Frankenheimer's big screen career took off in the early 1960s with an extraordinary series of successes, notably "Birdman of Alcatraz" (1962), with Burt Lancaster in an unexpected role; "The Manchurian Candidate" (1962), a classic thriller about brainwashing and assassination' "Seven Days in May" (1964), about the risk of a government coup; "The Train" (1964), about the Nazi's attempts to loot French art treasures; and "Seconds" (1966), with Rock Hudson in an intriguing story about changing identities.
Frankenheimer had a great enthusiasm for cars and racing, reflected in the big-screen epic "Grand Prix" (1966). Indeed, one time when I visited him at his home in the Malibu Colony, he led me solemnly into a room whose walls were lined with glass-fronted display cases filled with little model cars, mostly Ferraris. He showed me how the doors opened and closed, the hoods came up, the wheels turned, and how details like a gas-cap mounting distinguished one model from another. He had assembled and painted the cars himself, he said; watching his face, as the light bounced out from the display cases, I saw not a hobbyist but a dreamer for whom these perfect little cars represented an ideal world.
Frankenheimer's own world, which began in such sunshine, darkened from the later 1960s until 1980. He started drinking heavily, moved to Paris, took cooking classes ("for many people, being a chef and bring a drunk amount to the same thing"), and had a series of films that didn't work. He stopped drinking, "one day at a time," in 1980: "It was either that or die."
During this period he did direct one masterpiece, ironically about drinking: It was a film of Eugene O'Neill's "The Iceman Cometh" (1973) with great performances by Lee Martin and Robert Ryan. Made for the short-lived American Film Theater subscription series, it disappeared from circulation, but recently the heirs of producer Eli Landau expressed hope that all the AFT films may be restored.
After he stopped drinking, Frankenheimer's career picked up again, notably with the knife-edged, weirdly funny "52 Pick-Up" (1986), one of the best of all the films of Elmore Leonard stories. "Year of the Gun" (1991) was a superior thriller starring Andrew McCarthy and Sharon Stone, in a key early role.

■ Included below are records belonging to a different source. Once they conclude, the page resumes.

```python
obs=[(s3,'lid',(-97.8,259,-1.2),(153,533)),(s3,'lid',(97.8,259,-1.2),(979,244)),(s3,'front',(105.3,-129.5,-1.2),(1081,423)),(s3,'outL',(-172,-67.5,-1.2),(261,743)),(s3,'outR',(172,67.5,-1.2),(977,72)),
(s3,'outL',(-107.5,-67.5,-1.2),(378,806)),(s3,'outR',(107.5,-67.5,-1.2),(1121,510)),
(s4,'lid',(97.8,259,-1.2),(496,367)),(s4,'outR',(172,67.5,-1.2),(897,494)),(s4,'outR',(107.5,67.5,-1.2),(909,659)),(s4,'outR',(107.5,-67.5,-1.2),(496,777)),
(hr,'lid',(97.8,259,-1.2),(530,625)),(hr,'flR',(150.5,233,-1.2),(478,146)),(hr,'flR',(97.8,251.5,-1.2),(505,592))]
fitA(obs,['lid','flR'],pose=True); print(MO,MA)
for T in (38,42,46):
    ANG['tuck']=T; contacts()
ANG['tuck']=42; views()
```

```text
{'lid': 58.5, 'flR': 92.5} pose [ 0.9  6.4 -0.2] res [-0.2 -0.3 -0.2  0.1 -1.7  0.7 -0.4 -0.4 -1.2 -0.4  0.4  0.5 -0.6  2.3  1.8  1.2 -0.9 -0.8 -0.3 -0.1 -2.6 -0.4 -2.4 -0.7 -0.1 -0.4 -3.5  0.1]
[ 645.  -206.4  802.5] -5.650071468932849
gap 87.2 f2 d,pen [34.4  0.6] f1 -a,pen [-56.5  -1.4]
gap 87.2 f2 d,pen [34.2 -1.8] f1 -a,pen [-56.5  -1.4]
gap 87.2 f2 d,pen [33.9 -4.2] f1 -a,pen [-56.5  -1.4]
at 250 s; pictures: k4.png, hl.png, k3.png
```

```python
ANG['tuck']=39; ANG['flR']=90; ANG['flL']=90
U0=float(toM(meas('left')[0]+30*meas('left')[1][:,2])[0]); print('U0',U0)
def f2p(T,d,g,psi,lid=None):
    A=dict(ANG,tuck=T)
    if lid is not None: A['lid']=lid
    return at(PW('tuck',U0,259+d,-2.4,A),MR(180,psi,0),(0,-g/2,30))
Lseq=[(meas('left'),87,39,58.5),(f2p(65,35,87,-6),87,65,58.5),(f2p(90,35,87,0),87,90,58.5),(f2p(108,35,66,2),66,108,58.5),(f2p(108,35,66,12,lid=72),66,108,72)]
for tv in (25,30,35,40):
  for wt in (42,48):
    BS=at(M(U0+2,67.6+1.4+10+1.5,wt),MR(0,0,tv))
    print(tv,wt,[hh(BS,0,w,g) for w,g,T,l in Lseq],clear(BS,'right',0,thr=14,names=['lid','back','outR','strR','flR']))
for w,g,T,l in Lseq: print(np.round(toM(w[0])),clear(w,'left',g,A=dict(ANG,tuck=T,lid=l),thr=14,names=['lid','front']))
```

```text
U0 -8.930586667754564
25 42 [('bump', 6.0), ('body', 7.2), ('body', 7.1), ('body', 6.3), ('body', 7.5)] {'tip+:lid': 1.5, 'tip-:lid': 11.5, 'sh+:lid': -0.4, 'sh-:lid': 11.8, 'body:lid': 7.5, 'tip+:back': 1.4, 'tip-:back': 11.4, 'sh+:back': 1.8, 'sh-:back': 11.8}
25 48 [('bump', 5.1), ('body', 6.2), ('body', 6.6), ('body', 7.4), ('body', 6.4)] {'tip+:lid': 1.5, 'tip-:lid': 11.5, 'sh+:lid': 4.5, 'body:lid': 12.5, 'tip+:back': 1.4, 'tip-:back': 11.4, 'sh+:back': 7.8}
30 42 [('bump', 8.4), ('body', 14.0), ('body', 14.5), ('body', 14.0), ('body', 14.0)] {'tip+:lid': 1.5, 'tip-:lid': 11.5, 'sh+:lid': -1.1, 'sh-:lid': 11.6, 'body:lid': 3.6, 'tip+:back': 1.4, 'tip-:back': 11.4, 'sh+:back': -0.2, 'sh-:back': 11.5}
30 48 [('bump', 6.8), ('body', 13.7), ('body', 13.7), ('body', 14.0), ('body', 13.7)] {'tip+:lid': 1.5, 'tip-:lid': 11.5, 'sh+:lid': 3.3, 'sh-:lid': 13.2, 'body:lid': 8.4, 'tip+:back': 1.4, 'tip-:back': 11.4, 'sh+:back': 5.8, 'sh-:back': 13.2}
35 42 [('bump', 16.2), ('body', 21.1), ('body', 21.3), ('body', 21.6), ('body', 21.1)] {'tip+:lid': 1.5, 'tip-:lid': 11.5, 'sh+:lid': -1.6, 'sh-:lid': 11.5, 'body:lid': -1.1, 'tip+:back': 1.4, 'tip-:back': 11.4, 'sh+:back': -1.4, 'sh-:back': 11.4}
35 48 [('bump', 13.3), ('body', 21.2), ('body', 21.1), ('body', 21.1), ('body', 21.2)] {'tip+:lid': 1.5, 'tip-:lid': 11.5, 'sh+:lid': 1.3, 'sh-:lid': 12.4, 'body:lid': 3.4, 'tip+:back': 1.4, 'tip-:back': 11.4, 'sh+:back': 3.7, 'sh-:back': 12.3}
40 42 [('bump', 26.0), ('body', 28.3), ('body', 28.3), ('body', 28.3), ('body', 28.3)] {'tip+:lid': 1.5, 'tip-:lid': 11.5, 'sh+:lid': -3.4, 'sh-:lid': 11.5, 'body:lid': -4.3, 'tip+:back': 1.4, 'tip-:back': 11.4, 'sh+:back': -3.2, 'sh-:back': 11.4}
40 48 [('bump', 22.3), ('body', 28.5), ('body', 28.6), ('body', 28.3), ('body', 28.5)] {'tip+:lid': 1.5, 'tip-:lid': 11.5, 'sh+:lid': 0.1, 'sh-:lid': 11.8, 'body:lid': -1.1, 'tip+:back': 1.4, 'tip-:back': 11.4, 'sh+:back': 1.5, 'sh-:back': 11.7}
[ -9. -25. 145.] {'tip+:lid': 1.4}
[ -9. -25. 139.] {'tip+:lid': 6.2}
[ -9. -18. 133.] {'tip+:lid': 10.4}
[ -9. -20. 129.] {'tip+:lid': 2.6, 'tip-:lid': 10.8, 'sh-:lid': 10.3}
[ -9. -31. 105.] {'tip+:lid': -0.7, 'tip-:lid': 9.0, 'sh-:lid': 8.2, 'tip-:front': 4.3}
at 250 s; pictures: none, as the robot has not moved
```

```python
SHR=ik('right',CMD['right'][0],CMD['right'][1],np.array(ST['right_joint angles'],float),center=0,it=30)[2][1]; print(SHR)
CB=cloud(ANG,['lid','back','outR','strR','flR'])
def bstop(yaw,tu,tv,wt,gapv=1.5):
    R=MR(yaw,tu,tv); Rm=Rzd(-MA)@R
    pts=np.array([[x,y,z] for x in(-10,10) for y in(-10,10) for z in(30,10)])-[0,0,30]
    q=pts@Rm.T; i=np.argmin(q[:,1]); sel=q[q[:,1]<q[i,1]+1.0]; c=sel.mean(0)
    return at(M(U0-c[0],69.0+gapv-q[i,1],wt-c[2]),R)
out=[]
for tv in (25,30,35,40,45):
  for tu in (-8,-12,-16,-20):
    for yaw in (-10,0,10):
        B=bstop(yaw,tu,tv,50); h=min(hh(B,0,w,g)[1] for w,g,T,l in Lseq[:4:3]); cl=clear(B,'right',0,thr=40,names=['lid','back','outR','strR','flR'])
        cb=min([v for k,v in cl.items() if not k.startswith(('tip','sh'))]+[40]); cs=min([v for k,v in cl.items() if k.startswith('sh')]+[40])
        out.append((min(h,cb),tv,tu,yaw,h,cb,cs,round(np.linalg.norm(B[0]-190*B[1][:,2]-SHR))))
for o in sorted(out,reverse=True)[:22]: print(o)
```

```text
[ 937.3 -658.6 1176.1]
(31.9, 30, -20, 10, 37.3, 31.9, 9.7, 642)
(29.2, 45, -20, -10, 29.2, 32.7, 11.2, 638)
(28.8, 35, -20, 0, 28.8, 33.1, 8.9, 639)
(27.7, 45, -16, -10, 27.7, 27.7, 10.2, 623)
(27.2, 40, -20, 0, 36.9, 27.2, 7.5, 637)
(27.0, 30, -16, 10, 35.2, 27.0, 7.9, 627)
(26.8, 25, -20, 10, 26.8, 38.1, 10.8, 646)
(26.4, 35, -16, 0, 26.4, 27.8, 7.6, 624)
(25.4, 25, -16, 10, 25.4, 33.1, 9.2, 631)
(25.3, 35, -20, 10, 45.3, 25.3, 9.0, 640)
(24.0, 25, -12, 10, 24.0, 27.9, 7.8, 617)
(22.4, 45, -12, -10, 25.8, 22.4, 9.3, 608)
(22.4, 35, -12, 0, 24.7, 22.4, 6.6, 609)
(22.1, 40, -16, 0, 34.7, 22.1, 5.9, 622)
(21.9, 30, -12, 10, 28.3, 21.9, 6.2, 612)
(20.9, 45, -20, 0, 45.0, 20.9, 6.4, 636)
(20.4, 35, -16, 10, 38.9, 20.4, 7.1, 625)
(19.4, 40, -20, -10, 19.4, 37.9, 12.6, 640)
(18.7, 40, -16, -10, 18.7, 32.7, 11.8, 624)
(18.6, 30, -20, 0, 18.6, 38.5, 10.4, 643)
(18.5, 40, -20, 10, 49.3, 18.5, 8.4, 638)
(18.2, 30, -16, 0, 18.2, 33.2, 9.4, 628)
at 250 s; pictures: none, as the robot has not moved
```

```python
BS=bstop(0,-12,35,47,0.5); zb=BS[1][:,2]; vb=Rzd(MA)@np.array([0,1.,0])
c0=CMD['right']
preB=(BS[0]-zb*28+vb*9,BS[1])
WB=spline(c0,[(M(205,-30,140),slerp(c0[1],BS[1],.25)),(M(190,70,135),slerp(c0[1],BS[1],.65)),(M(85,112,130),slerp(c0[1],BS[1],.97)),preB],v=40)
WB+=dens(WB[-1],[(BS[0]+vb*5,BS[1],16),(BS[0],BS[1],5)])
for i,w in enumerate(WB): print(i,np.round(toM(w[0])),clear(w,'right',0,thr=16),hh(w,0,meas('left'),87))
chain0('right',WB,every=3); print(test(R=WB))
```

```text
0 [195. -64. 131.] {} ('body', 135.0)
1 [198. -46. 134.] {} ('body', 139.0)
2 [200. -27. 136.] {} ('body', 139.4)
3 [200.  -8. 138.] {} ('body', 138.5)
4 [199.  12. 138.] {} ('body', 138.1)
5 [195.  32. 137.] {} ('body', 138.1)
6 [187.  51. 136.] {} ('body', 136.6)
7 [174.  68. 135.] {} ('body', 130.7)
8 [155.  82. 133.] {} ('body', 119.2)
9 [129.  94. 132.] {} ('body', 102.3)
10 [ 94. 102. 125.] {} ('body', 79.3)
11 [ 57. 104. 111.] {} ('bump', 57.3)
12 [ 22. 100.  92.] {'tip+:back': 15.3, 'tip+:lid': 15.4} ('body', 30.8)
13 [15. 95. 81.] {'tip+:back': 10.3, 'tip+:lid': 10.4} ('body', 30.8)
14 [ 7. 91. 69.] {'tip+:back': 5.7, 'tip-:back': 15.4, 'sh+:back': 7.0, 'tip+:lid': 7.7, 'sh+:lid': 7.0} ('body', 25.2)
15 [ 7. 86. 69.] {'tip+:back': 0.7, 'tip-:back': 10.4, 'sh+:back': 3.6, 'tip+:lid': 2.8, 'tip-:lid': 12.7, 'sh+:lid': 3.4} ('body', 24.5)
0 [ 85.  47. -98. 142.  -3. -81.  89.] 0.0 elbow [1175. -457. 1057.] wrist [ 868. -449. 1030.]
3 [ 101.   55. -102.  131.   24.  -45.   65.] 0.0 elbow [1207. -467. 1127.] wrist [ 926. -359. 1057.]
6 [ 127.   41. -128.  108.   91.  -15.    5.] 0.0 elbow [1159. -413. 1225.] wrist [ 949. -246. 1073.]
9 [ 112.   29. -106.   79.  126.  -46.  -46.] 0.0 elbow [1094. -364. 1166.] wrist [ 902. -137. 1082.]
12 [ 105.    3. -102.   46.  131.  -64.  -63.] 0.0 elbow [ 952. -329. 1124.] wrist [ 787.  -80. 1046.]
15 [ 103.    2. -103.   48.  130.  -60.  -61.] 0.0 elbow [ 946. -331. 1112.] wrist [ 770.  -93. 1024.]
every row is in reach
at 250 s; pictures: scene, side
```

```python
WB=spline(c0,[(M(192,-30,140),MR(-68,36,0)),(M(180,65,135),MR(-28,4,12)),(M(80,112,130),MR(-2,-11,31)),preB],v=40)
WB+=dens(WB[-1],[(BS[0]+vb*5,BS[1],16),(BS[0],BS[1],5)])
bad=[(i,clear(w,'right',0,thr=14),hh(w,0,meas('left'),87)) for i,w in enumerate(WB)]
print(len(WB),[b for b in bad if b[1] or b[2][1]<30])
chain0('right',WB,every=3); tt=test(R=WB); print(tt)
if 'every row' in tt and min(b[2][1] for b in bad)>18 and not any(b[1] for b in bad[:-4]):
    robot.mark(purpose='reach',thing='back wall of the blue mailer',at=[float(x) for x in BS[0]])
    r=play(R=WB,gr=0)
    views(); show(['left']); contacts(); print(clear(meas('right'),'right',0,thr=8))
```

He made two other films in the 1990s ("Ronin," 1998, with its astonishing Paris chase scene, and "Reindeer Games" in 2000), but he was at the top of his form in original television drama, the genre where he began. "George Wallace" (1997) starred Gary Sinese in an extraordinary portrait of the fall and repentance of the Alabama governor, and the well-reviewed "Path to War," about Lyndon Johnson's escalation of the war in Vietnam, premiered in May. In recent years, he ruled made-for-cable films, winning four consecutive Emmys for his direction.
Although he never blamed his drinking on it, his personal life took a sad blow in 1968 with the assassination of Robert Kennedy. Frankenheimer was a close friend and media advisor to Kennedy, and RFK was staying at the director's house when he fought and won the crucial California primary. Frankenheimer drove Kennedy to the Ambassador Hotel for a victory speech which was followed by the assassination.
Ironically, it was the 1963 assassination of John F.Kennedy that prompted Frank Sinatra, the producer of "The Manchurian Candidate," to withdraw that film from release for many years, even though it contained perhaps Sinatra's best performance. It was re-released in 1988, as powerful as ever and, sadly, even more timely.
News of Frankenheimer's death on Saturday, at 72, came as a shock to those who remembered the tall, dynamic man, who seemed in vigorous health. Complications after back surgery led to a stroke. In a career that graced the second half of the 20th century, he had his ups and downs, but the ups were glorious, and his joy in his craft was evident to anyone who met him.